By Carol J. Williams, Los Angeles Times (TNS)
Russian President Vladimir Putin put to rest wild speculation about his health and his hold on the Kremlin leadership Monday with his first public appearance in ten days to receive the visiting Kyrgyzstan leader in St. Petersburg.
State-run Rossiya-24 television showed Putin greeting Kyrgyzstan President Almazbek Atambayev in his home city and the imperial capital, a keenly watched public encounter after his unusually long absence from the public eye.
Putin looked relatively fit as the international press corps gathered for his first sighting since March 5, a clatter of motor-driven camera shutters nearly drowning out his remarks about the emerging Eurasian Economic Union that he is building to coordinate trade with other former Soviet republics.
The Sputnik news agency reported that he joked when asked about the rampant speculation over his health and whereabouts: “It would be boring without gossip,” Putin replied.
Sputnik, formerly the RIA Novosti news agency, also carried a story about the “five most ridiculous theories” of Putin’s whereabouts. They included that he died, was gravely ill, attending the birth of his love child with a former gymnast, that he’d been overthrown and that he was binge-watching “House of Cards.”
Kremlin efforts to quash rumors about his absence backfired when pictures released last week were determined by hawk-eyed analysts to have been taken days earlier than suggested by their presentation.
Putin’s last appearance before foreign journalists was a March 5 meet-and-greet with visiting Italian Prime Minister Matteo Renzi in Moscow. When a week went by without the 62-year-old president being seen at a public event, Kremlin media managers released brief film clips of Putin meeting with the Russian high court president on Friday and with the regional governor of Karelia two days earlier – both shots reportedly recorded before the Renzi visit.
Putin appeared Sunday in a two-and-a-half-hour film titled Crimea: Path to the Motherland, a combination documentary and dramatic re-enactment of the seizure and annexation of Ukraine’s Crimean peninsula a year ago. Although the film’s interview with Putin was obviously recorded earlier, the Kremlin leader’s ardent defense of the action that has plunged Russian-Western relations to a post-Cold War low served to present him as hale and defiant.
Russian officials have fostered an air of intensified security with the approach of Wednesday’s anniversary of the Crimea annexation. Defense Minister Sergei Shoigu announced on Rossiya-24 television at noon Monday that Putin had ordered full-scale readiness exercises for 40,000 troops and sailors of the Northern Fleet and airborne forces.
A threat of violence has also remained palpable since the Feb. 27 assassination of one of Putin’s harshest critics, Boris Y. Nemtsov. The former first deputy prime minister and opposition leader was gunned down gangland-style as he walked home from a late dinner across a bridge in the shadow of the Kremlin, spurring accusations that Putin was at least complicit in creating an atmosphere of impunity for political murders.
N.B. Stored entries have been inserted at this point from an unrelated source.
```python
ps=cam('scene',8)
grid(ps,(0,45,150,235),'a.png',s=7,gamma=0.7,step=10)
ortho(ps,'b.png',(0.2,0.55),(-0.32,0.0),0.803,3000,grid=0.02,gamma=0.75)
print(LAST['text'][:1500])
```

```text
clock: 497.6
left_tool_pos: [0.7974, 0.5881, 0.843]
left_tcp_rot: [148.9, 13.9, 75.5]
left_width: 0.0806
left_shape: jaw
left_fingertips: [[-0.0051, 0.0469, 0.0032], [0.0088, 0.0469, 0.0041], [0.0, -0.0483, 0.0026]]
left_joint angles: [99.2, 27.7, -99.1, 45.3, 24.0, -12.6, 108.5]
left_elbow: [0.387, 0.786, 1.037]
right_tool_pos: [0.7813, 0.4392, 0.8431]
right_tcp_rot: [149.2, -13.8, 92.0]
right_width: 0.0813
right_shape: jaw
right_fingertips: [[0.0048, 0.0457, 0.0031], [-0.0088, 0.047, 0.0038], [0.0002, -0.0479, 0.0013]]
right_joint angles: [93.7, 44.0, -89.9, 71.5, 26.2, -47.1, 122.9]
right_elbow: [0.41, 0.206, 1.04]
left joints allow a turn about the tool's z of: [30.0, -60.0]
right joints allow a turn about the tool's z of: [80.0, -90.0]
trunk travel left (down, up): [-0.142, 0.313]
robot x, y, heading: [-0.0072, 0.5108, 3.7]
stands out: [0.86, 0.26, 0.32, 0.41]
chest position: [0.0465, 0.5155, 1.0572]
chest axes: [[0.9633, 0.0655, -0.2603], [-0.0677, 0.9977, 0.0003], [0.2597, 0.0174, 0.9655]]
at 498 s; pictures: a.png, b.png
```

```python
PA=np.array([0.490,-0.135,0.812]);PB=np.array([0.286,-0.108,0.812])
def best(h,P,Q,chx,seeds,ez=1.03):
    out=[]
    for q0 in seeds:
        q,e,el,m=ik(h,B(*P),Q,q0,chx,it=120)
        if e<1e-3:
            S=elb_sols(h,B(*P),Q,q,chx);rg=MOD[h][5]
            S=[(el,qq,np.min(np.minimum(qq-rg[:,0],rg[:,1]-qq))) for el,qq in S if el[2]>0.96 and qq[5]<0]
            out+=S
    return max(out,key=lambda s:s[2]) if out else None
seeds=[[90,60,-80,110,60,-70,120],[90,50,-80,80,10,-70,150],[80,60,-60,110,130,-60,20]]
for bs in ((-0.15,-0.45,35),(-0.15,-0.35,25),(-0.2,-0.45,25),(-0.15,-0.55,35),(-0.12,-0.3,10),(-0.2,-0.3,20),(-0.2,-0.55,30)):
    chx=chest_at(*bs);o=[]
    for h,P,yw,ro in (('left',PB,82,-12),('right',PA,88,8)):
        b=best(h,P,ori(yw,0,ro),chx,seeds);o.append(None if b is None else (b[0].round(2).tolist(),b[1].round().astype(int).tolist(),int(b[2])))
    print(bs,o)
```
Five men of Chechen origin from the restive Caucasus region of southern Russia have been arrested in the case, two of them charged with killing Nemtsov. One of the accused, Zaur Dadayev, is a former Chechnya police commander and a close ally of Putin’s appointed Chechnya overlord Ramzan Kadyrov, which has spurred rumors of a breach or power struggle between the Kremlin leader and his Chechen lieutenant.